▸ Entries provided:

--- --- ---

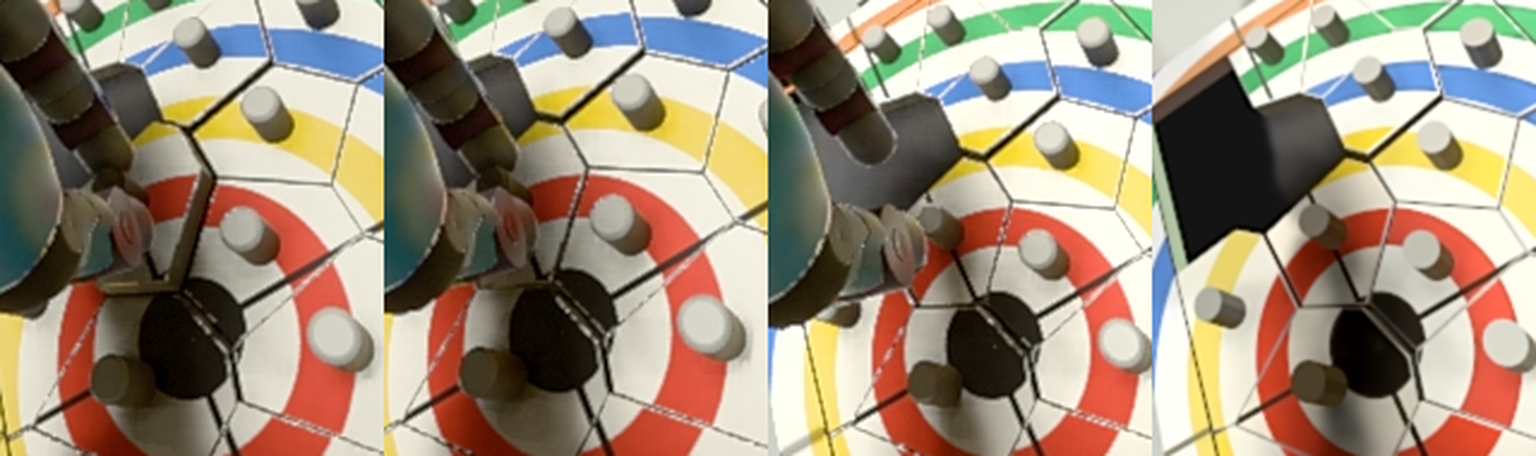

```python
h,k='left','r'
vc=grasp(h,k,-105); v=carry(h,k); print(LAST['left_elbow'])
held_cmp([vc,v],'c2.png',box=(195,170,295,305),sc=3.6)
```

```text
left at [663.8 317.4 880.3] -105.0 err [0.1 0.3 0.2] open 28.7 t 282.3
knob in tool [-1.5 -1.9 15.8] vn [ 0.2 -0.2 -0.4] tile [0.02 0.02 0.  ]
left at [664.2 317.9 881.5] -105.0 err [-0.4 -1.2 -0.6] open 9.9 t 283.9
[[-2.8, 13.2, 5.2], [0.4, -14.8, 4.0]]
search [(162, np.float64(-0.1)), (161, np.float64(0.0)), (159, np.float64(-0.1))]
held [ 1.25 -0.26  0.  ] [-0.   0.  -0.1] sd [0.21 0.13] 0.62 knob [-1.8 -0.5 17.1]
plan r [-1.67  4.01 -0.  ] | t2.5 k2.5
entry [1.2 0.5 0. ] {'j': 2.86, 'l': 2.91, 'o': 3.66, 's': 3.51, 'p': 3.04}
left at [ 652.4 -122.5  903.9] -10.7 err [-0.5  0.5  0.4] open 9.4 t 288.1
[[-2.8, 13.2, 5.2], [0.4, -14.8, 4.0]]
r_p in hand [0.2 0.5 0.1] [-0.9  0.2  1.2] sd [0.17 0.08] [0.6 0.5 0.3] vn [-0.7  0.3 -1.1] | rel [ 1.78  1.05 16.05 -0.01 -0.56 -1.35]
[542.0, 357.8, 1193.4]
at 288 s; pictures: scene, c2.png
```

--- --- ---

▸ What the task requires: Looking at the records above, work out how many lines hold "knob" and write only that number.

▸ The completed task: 2